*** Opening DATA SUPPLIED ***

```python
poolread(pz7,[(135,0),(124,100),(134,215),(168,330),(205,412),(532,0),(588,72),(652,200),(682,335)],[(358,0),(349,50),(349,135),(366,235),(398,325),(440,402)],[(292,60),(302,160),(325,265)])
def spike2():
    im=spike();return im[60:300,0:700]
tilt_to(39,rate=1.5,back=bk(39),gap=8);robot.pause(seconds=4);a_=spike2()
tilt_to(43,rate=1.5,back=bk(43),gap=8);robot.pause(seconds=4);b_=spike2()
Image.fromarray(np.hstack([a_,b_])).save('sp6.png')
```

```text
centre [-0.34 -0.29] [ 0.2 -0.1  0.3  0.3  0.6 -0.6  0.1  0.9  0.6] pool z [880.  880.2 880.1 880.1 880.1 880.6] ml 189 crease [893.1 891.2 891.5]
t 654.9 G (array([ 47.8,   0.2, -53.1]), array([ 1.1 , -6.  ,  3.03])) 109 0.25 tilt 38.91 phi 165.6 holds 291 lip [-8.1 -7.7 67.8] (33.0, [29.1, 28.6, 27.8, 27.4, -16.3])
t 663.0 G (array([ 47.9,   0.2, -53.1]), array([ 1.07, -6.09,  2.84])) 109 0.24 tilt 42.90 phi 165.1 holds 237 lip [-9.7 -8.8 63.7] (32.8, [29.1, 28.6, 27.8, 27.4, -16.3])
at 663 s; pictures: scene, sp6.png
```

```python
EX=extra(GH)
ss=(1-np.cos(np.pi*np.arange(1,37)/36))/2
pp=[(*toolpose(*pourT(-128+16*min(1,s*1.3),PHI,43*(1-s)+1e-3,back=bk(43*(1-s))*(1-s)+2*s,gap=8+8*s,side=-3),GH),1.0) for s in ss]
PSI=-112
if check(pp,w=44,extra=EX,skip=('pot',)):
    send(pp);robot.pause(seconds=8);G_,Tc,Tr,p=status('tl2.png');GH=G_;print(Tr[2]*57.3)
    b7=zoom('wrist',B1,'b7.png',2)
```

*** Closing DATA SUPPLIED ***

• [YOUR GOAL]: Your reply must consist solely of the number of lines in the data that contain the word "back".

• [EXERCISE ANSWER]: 3